Глаза князя горели, его властолюбивая душа упивалась этой картиною, столь близкою мечтам его и набросанной с такою детской наивностью.
- Но если середь торжества я тебя увижу не одного?..
- Как? Ты еще не оставила этой вздорной мысли?!
- Чему же дивиться? Тебе надобно же жениться, тебе императрица прикажет. Ну что ж, Мишель, лишь бы ты не любил ее.
Пусть ей принадлежит твое имя, твой блеск, а мне - одна твоя любовь; тогда-то ты увидишь, как искренно и глубоко я люблю тебя.
Я очень знаю, что я не могу быть твоей женой, мне это не нужно, лишь бы не отнимал ты любви своей! Да и поймет ли какая-нибудь фрейлина, бледное, безжизненное растение, принужденно выращенное в оранжерее, твою огненную душу?
- Ну а если поймет? - сказал князь с каким-то сардоническим смехом.
- Тогда бог не оставит сироту, Анатоля.
Князь содрогнулся. Страшная мысль о ее смерти промелькнула снова, как призрак, перед его глазами.

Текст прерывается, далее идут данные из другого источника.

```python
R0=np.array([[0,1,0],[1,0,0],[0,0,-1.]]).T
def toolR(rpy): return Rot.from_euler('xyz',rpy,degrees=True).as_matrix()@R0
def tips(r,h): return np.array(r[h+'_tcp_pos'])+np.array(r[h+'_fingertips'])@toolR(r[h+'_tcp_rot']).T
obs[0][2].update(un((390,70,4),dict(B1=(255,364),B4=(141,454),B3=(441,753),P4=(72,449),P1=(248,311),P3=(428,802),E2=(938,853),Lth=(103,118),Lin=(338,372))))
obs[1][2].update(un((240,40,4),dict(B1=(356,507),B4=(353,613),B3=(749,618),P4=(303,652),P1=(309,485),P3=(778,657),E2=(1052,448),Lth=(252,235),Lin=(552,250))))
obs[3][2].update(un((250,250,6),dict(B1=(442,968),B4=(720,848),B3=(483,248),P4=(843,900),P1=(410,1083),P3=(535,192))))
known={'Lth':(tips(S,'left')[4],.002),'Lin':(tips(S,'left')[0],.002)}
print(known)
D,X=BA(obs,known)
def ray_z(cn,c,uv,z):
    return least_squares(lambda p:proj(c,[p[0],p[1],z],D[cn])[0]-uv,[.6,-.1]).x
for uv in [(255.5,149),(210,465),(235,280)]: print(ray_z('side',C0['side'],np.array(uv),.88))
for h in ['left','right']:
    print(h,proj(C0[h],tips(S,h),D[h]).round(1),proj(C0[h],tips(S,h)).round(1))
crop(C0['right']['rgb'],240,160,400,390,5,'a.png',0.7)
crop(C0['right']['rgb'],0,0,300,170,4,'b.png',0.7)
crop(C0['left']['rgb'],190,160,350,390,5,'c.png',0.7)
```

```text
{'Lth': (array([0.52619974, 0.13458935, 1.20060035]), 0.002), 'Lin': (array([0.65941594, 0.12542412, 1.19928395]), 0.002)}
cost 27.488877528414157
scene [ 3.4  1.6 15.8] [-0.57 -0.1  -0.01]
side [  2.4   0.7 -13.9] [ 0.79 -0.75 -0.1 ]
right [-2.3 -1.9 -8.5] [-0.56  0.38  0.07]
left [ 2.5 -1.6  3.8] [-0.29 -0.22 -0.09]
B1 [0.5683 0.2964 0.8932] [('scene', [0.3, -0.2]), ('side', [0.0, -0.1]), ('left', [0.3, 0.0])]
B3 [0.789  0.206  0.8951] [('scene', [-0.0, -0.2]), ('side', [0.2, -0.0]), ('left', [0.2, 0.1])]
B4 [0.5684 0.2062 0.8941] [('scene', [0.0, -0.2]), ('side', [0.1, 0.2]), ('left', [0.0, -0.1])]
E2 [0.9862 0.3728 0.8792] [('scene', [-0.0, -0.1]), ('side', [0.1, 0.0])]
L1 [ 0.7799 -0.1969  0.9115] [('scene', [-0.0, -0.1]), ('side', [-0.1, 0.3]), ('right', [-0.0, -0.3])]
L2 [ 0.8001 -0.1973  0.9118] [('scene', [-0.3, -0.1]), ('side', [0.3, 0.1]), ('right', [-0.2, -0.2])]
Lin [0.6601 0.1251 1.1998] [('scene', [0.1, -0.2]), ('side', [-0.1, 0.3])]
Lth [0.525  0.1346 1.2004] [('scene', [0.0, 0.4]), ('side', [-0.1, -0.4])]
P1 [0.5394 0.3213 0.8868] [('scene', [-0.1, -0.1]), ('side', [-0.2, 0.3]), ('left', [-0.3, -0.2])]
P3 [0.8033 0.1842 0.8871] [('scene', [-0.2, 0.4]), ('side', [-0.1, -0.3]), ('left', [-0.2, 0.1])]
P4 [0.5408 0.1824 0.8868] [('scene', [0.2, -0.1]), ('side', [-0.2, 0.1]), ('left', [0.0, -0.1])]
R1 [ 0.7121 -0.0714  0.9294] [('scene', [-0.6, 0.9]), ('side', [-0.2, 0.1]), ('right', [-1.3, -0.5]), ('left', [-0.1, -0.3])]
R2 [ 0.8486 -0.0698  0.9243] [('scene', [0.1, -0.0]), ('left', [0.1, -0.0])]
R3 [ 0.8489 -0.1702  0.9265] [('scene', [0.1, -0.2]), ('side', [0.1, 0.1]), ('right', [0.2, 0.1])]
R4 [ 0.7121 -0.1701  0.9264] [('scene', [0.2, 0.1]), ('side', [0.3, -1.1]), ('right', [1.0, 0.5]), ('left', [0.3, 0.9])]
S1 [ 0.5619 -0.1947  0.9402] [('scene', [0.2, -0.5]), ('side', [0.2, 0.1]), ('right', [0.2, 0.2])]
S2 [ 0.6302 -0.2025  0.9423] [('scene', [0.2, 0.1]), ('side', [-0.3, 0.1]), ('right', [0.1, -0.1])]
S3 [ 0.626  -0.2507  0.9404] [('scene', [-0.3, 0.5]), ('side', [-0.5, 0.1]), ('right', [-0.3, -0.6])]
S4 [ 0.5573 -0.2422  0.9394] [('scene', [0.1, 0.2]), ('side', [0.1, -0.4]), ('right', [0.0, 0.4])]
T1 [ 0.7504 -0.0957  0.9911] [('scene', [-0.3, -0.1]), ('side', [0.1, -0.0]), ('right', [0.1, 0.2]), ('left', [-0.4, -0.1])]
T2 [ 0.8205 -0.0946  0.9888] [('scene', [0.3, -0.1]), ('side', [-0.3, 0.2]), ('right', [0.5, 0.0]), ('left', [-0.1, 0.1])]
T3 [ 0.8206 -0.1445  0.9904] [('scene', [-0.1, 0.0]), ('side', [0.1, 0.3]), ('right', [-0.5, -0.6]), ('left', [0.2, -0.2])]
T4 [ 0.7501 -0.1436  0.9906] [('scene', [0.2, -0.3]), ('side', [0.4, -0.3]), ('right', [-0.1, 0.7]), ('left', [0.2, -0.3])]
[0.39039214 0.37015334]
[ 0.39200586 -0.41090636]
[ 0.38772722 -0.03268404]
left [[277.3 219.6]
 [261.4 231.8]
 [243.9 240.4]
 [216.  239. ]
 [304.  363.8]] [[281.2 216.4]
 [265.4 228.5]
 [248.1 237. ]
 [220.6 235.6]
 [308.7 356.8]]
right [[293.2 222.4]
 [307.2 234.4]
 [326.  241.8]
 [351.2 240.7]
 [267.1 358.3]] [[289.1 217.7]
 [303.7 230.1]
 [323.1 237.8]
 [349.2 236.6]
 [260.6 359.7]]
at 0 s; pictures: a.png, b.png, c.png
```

- Мишель, возьми меня с собою! О, я буду счастлива там, где ты! Спрячь меня куда-нибудь в глухую улицу, только лишь бы не быть в разлуке. А здесь - ну что я буду делать? Я буду больна, буду грустить, а там мне будет весело.
- Нельзя, право, нельзя. Ты сама не просила бы этого, если б знала, какую жизнь должен я вести теперь, как всякий шаг мой будут выглядывать. Да, кстати, душа, я привез с собою одного приятеля: через него мы будем переписываться; к нему я имею полную доверенность, ему я поручил тебя и Анатоля. Позволь же его позвать - он ждет в гостиной.
- Да когда же ты едешь?
- Еще недели через две. Я хочу только, чтобы вы познакомились. Он чудак, но человек преблагородный, и надеюсь, что моя рекомендация, прибавил князь шутливым тоном, - важнее, чем рекомендация всего рода человеческого.
- Где же он? - перебила Елена и бросилась к трюмо поправлять волосы.
Князь встал, накинул на Елену шаль и, отворив дверь, сказал громким голосом: "Иван Сергеевич, пожалуйте сюда". Иван Сергеевич взошел.
- Смотри, смотри невесту, - говорил молодой человек, толкая товарища. Что за поэзия в ее взоре, что за небесное выражение в лице! И эта пышная легкая ткань, едва касаясь ее гибкого стана, делает из нее что-то воздушное, неземное, отталкивающее всякую нечистую мысль.
- C'est l'Helene de Menelas [Это Елена Менелая (франц.)], - отвечал тот громко тогдашним языком.
- Боже, какой ангел достается князю!
- Ведь у него, матушка Ирина Васильевна, в Москве-то на даче живет немка ли, тальянка ли, - говорила старая старуха в нарядном чепце, с лицом, похожим на кофейник, своей соседке, которой лицо даже и на кофейник не было похоже, и говорила так громко, что князь, бледный как полотно, обратился к шаферу и, сам не зная, что говорит, сказал: "Мне дурно".